A new study released by industry research firm Technomic found that New York City consumers hold government, not restaurateurs, responsible for helping them make informed nutritional choices. Overwhelmingly survey participants support the city’s menu-labeling requirements and look to the government to impose mandates on restaurants.

“There’s a growing sense of frustration,” says Technomic’s Executive Vice President Bob Goldin. “Consumers continue to be surprised by fat, calories, and sodium content in restaurant foods and part of that is there is no real readily available information.”

Goldin says offering caloric totals after customers have ordered or via Web sites is not enough. Instead, consumers are looking to make more informed decisions, a trend, he says, will continue to gain strength in light of menu-labeling rulings in New York City and California.

According to the study, 86 percent of the 300 respondents think the city’s menu labeling law requiring chains with 15 or more units to post calorie counts on menus is a positive move.

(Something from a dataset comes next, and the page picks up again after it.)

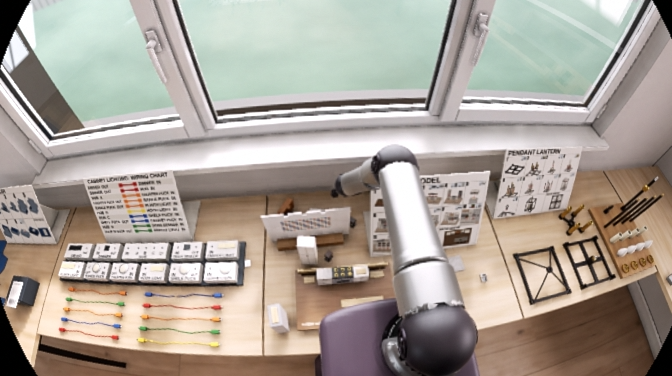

“[We asked] whether they’re in favor of government playing a more active role in regulating restaurant menus and there were almost three quarters that said they were in favor of it,” he says. “I think they’re looking at the government as a solution versus the restaurants doing it voluntarily.”

Goldin’s advice to restaurants is “to get on the band wagon.” The growing menu labeling trend shows no sign of stopping and Goldin says restaurants will have more control in its effects, the sooner they get involved. “I think it’s always better to do something voluntary and control the agenda than having someone else, a third party or governmental agency, make up the rules,” he says.

Other findings included in the study were motivations for supporting the menu labeling. Of those in favor of the mandate, 70 percent wanted to be more informed, 64 percent said the labeling couldn’t hurt, and 60 percent thought the law would help improve public health.

The strong number of consumers supporting such mandates is part of a larger health trend taking place in the U.S. Even a decade ago, Goldin estimates, consumers did not demand the type of healthy efforts they do today.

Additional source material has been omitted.